What is the Purpose of an IPO Lock-up Period?
A company usually brings in more money when the price and demand for the stock are up. When a private entity goes public, many key employees usually want to cash in their stock as quickly as possible. The main purpose of an IPO lock-up period is to prevent flooding of the market with too many shares, which will lower the stock’s price.
The lock-up period is also important because large stock sales by people close to the company may give the impression of a lack of confidence in its prospects. It is common for the stock price of a company to go down permanently after the end of the lock-up period.
At times, corporate insiders can’t sell their shares even after the expiry of the lock-up period because they possess substantial, nonpublic information and, therefore, a sale would be considered as insider trading. A similar scenario may occur, for instance, if the expiry of the lock-up corresponded with earnings season.
An IPO lock-up period is a contractual constraint that inhibits business insiders holding stock before the company goes public from selling their stock for a period. Such Insiders may include company owners, founders, employees, managers and venture capitalists.
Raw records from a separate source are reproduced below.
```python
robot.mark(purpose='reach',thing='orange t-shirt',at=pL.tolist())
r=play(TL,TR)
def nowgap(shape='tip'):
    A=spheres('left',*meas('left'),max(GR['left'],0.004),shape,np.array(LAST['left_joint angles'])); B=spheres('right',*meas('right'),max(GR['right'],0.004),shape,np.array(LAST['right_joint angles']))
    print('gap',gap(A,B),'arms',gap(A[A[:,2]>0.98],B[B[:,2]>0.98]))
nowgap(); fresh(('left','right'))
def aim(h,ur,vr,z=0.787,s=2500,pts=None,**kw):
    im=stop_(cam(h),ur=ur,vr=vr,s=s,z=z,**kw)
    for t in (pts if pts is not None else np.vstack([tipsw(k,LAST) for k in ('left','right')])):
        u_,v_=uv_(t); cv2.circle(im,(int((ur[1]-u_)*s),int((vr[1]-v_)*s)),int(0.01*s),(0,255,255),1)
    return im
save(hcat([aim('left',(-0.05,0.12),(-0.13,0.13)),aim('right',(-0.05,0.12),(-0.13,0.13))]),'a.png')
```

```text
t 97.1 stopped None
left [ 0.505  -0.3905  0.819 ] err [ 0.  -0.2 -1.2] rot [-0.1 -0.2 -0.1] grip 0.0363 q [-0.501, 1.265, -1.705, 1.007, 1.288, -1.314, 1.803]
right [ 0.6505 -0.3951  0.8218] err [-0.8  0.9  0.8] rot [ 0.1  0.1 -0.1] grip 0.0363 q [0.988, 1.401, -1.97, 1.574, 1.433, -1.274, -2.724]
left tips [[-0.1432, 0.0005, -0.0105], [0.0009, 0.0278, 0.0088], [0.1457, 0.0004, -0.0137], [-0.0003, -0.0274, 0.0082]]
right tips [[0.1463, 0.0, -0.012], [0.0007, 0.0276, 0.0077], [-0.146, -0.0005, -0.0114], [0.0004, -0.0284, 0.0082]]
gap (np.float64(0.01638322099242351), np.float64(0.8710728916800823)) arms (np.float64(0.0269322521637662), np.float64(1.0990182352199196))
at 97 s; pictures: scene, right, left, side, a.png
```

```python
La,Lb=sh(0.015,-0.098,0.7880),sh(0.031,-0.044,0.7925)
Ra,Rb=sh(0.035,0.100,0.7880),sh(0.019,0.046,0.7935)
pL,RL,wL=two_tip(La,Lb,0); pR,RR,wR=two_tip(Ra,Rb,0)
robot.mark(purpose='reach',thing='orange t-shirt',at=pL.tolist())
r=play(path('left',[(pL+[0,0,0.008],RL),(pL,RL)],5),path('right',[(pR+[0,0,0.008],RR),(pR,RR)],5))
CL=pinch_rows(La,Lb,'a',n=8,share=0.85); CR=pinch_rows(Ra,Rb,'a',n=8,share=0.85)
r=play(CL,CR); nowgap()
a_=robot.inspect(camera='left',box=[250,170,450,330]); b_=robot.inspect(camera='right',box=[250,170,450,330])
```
The purpose of lockups is to stop corporate insiders from hastily liquidating assets after the company’s IPO. It helps ensure that the stock price will not decline from a sudden flood of selling.
The lock-up period for freshly issued public shares helps stabilize the price of the stock on entering the market. When corporate insiders sell their shares in the company to the public, it may appear that the company is not worth investing in.